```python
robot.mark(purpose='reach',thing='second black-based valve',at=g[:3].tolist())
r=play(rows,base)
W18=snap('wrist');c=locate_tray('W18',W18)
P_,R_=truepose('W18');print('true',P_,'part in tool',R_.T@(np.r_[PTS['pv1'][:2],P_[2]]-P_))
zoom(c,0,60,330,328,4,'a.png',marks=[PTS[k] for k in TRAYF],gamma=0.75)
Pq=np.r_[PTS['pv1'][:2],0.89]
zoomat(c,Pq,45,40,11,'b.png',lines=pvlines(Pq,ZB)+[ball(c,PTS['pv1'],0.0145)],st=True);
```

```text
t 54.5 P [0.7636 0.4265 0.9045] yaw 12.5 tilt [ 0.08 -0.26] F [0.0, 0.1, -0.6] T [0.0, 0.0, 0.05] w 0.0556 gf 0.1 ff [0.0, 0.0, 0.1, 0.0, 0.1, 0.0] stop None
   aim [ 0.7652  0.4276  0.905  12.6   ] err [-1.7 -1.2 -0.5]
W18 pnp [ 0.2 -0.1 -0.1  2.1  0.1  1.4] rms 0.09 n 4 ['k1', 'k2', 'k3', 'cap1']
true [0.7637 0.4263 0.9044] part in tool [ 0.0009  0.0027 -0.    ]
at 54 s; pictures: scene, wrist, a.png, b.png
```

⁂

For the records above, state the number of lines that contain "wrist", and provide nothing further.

2